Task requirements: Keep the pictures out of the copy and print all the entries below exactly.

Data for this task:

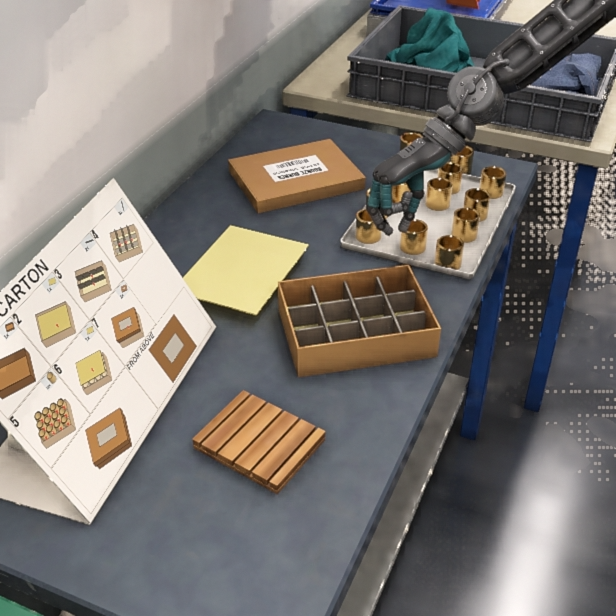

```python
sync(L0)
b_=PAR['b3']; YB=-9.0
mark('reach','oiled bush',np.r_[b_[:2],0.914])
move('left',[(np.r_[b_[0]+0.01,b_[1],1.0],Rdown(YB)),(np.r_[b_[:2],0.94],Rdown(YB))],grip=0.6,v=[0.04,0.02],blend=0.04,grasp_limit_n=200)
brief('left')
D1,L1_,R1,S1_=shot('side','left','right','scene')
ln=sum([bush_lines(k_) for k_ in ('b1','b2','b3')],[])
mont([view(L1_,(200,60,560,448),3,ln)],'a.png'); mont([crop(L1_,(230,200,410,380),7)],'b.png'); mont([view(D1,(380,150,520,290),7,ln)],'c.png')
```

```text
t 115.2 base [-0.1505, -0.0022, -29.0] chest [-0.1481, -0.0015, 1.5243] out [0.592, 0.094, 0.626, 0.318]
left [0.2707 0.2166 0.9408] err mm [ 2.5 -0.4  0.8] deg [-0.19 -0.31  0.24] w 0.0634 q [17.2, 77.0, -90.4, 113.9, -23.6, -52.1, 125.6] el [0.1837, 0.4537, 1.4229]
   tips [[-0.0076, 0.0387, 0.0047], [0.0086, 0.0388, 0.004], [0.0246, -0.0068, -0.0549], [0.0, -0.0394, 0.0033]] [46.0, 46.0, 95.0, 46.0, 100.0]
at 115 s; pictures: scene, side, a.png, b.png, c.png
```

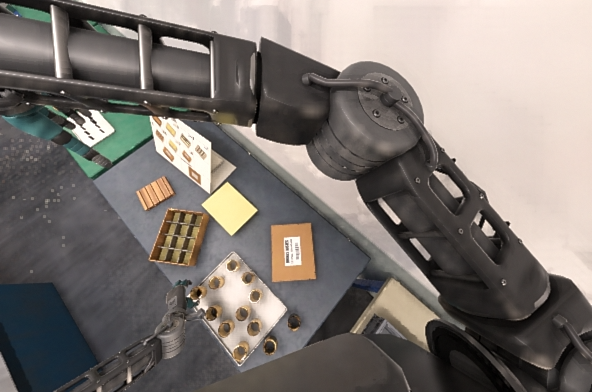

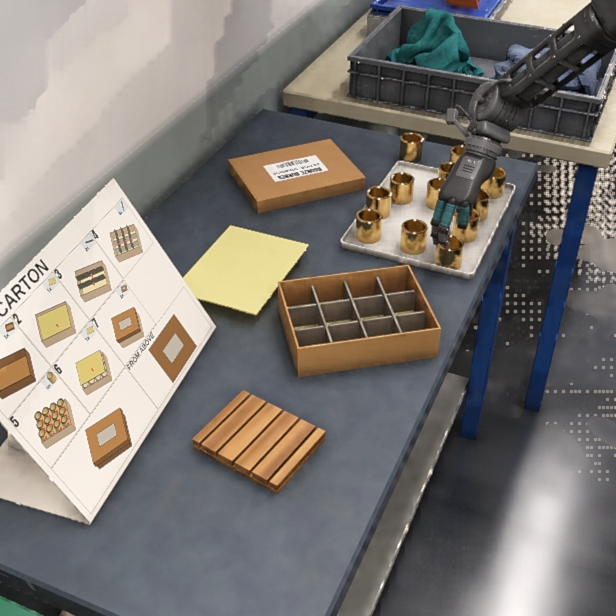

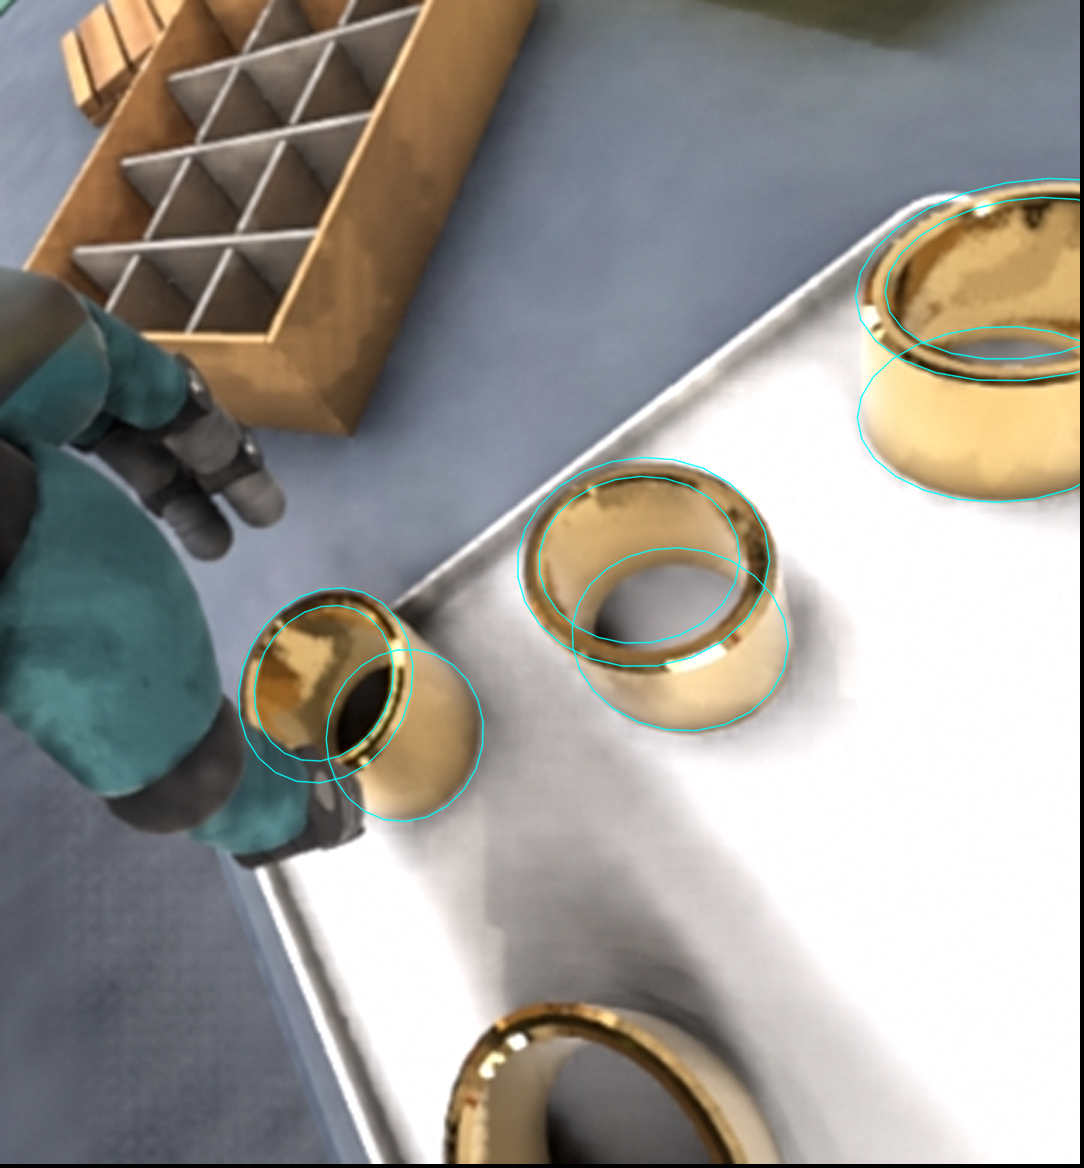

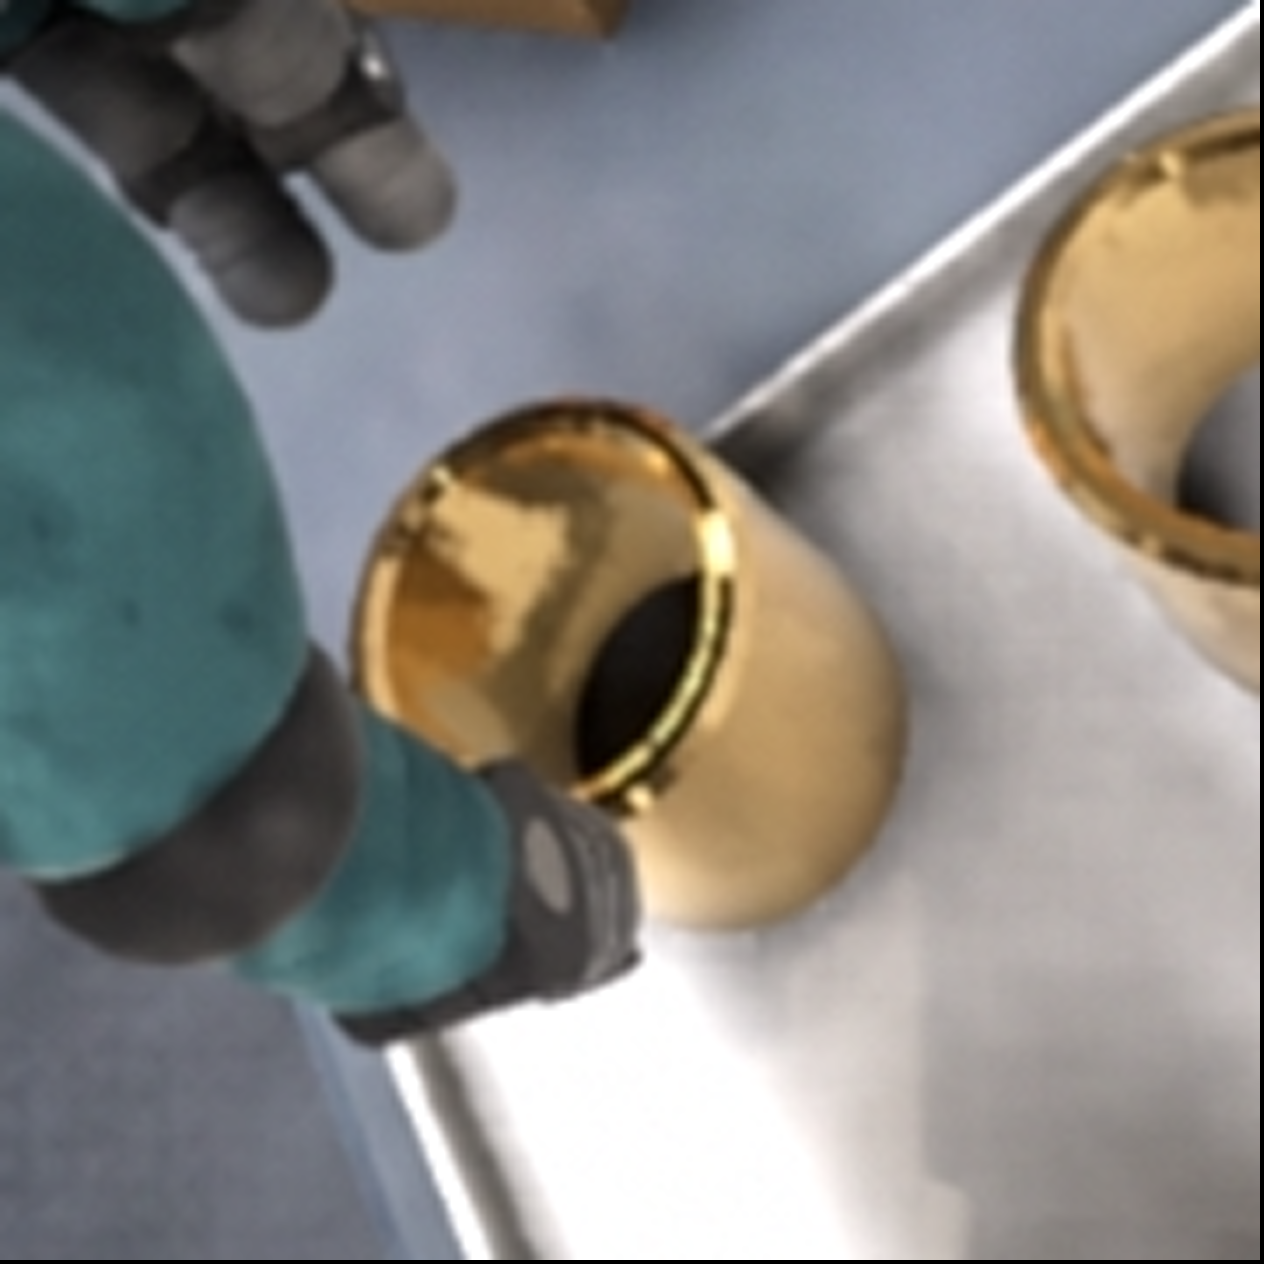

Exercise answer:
```python
sync(L0)
b_=PAR['b3']; YB=-9.0
mark('reach','oiled bush',np.r_[b_[:2],0.914])
move('left',[(np.r_[b_[0]+0.01,b_[1],1.0],Rdown(YB)),(np.r_[b_[:2],0.94],Rdown(YB))],grip=0.6,v=[0.04,0.02],blend=0.04,grasp_limit_n=200)
brief('left')
D1,L1_,R1,S1_=shot('side','left','right','scene')
ln=sum([bush_lines(k_) for k_ in ('b1','b2','b3')],[])
mont([view(L1_,(200,60,560,448),3,ln)],'a.png'); mont([crop(L1_,(230,200,410,380),7)],'b.png'); mont([view(D1,(380,150,520,290),7,ln)],'c.png')
```

```text
t 115.2 base [-0.1505, -0.0022, -29.0] chest [-0.1481, -0.0015, 1.5243] out [0.592, 0.094, 0.626, 0.318]
left [0.2707 0.2166 0.9408] err mm [ 2.5 -0.4  0.8] deg [-0.19 -0.31  0.24] w 0.0634 q [17.2, 77.0, -90.4, 113.9, -23.6, -52.1, 125.6] el [0.1837, 0.4537, 1.4229]
   tips [[-0.0076, 0.0387, 0.0047], [0.0086, 0.0388, 0.004], [0.0246, -0.0068, -0.0549], [0.0, -0.0394, 0.0033]] [46.0, 46.0, 95.0, 46.0, 100.0]
at 115 s; pictures: scene, side, a.png, b.png, c.png
```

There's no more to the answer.